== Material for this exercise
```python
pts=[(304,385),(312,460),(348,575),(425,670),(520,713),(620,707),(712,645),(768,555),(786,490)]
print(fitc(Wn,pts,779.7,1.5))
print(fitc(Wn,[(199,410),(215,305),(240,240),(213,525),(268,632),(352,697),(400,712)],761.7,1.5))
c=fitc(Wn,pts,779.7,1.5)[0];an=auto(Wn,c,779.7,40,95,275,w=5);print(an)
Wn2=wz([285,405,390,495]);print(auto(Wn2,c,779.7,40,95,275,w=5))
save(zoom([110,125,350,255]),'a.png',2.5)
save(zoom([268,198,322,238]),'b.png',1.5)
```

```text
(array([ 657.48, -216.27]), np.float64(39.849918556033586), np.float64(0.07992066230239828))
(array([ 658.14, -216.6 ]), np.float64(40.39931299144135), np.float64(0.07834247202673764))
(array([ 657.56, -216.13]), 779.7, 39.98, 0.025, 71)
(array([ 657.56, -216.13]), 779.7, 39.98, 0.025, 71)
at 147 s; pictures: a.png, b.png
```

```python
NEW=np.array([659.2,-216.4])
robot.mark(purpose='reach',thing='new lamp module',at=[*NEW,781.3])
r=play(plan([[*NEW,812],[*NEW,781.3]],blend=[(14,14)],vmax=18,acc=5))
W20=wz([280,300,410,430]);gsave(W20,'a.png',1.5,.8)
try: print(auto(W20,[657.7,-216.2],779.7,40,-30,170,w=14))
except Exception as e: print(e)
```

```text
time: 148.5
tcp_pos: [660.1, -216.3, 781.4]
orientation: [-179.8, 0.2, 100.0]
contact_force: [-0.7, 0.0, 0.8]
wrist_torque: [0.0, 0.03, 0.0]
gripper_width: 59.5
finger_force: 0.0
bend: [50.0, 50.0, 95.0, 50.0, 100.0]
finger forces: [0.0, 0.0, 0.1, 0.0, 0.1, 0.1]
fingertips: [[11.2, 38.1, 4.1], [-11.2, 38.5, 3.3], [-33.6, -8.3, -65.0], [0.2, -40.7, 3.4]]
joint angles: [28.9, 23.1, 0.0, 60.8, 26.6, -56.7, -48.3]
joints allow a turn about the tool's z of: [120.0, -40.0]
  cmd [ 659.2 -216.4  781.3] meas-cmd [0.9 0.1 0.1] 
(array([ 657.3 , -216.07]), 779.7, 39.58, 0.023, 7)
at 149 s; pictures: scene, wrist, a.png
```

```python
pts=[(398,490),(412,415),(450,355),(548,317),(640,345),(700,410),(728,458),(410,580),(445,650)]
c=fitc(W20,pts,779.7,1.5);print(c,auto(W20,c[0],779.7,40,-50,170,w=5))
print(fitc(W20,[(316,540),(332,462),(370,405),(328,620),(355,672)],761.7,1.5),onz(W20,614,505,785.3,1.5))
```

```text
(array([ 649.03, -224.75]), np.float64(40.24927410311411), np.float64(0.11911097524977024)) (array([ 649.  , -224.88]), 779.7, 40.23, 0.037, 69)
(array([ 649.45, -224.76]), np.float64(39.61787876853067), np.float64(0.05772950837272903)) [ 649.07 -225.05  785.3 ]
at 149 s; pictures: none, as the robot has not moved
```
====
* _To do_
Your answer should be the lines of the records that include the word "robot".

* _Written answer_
robot.mark(purpose='reach',thing='new lamp module',at=[*NEW,781.3])
at 149 s; pictures: none, as the robot has not moved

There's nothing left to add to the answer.